Car and truck ferries to and from Calais, Boulogne and Dunkirk, disrupted for two days, were operating normally by yesterday afternoon. The build-up of cars and trucks on both sides of the Channel rapidly diminished during the day but the dispute may not be over.
Fishermen from northern French ports appeared to be split last night. Some were reluctantly prepared to accept a cash pay-off from Paris. Others were determined to continue their demands for higher quotas, or catch limits, for cod and sole.
They warned that they intended to move their protests on-shore, which, in previous years, has involved attempts to barricade access to the Channel Tunnel. Bruno Dachicourt, of the trawlermen's section of the CFTC union federation, said: "The (blockading) boats are moving because we need everyone on land now... We are going to change the nature of our protests."
Ferry companies welcomed the lifting of the sea blockade but complained that fishermen's protests were becoming almost an annual event in northern France. They demanded that the French government should take a harder line.
Chris Laming, a spokesman for P&O Ferries, said: "France has a legal obligation under the EU treaty to keep that border open for the free movement of goods and people. They simply don't live up to their responsibilities."
The signs of a softening of the protests – or a split in the fishermen's ranks – followed an offer by the French agriculture and fisheries minister, Michel Barnier, of a €4m (£3.5m) subsidy to be divided between boats which have used up their quotas. He also promised to start talks with other EU nations on quota "swaps" to allow French boats to catch more sole.
The ferry companies also took legal action. An injunction against the blockades granted by a court in Boulogne-sur-Mer on Wednesday could have cost the fishermen's unions thousands of euros for each hour the ports were shut.
The protests have involved small, family-run boats from the Pas de Calais. The boat owners complain that, despite a 25 per cent increase in the EU cod catch in 2008 and a 30 per cent increase in 2009, they have been left with inadequate quotas. Many trawlers had already exhausted their permitted catches of cod and sole for the whole of this year by early April.

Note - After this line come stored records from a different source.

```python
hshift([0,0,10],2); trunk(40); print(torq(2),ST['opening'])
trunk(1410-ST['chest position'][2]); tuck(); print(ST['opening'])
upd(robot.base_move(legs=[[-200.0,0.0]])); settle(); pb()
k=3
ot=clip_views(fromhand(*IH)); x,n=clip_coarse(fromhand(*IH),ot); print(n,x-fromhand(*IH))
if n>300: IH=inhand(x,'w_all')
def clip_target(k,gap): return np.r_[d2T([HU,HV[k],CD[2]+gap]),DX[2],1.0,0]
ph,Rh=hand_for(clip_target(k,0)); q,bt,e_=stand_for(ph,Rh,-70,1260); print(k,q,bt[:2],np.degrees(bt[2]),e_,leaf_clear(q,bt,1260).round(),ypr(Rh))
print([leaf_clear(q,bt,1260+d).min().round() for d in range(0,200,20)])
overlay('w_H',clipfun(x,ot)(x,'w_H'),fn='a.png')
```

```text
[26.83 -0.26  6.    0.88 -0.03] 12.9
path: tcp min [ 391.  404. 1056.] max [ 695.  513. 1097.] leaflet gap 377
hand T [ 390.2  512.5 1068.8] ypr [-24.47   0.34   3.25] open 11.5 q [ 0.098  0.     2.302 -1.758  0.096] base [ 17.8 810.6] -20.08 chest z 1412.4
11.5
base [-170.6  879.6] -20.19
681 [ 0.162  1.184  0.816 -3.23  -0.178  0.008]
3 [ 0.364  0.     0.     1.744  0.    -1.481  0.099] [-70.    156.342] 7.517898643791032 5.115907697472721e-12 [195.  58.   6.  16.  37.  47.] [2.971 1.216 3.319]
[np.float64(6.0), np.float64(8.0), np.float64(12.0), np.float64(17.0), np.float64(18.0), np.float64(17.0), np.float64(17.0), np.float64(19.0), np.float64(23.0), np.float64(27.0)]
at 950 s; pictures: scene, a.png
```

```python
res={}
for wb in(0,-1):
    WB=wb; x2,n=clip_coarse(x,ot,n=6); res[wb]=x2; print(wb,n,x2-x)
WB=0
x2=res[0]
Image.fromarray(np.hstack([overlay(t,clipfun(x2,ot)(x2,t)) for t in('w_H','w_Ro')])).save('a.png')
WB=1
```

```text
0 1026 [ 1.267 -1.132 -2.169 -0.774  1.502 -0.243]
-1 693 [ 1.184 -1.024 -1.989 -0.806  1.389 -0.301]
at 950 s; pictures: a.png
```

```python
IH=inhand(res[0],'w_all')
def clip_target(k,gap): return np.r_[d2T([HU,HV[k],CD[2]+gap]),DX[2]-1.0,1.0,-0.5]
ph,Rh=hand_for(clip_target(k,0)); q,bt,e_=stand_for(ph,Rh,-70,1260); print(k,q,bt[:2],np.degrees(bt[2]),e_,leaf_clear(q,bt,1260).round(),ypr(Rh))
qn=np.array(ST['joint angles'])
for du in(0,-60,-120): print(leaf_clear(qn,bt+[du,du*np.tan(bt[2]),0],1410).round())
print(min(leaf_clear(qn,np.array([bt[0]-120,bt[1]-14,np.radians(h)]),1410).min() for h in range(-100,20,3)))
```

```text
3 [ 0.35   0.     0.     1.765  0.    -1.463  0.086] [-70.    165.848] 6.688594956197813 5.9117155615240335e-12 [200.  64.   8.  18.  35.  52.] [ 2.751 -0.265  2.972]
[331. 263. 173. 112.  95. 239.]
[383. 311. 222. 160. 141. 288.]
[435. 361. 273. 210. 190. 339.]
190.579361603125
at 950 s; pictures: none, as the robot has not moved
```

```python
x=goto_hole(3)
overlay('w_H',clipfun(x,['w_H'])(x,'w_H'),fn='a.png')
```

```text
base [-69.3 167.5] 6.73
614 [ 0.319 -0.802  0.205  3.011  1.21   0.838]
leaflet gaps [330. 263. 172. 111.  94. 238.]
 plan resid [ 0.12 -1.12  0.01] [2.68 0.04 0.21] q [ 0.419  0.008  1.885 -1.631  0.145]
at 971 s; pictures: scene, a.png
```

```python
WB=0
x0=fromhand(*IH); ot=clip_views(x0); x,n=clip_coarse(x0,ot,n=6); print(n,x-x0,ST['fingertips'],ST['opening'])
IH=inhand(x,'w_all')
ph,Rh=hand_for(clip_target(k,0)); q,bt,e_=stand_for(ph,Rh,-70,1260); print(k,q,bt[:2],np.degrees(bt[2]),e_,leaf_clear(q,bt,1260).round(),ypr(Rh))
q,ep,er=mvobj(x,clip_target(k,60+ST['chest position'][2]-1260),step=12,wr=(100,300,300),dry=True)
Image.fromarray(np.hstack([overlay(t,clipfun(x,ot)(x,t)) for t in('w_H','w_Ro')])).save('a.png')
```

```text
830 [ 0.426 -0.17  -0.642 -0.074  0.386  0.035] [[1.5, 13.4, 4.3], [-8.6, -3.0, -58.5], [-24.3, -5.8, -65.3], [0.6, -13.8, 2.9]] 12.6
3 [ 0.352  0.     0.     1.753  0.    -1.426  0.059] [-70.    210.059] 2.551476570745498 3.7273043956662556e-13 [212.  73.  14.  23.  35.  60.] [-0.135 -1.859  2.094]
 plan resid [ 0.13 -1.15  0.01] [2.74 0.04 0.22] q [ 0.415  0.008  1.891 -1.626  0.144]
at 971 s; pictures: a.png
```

The fishermen's leaders complain that too much of the French share of the EU catch has gone to bigger boats and fishing companies in other French ports. The government says that it has followed the EU and scientific advice on the amount of fish available.
After a stormy mass meeting of fishermen in Boulogne yesterday, some appeared ready to give up their action. Others insisted the protests must go on.
Pascal Wacogne, who employs six men on his trawler, L'Arc-en-ciel, said his turnover had fallen by 25 per cent in 2008 and by 40 per cent in the first three months of this year. "We have to continue the protests. We can't go on as we are," he said. "I lose as much money if my boat goes to sea as if it stays tied up in harbour."
Judith Blatch, 47, a holidaymaker from Sudbury in Suffolk, said: "It's not good for British tourists anyway because of the rate of the Euro. With the fishermen blockading the ports it does put you off France."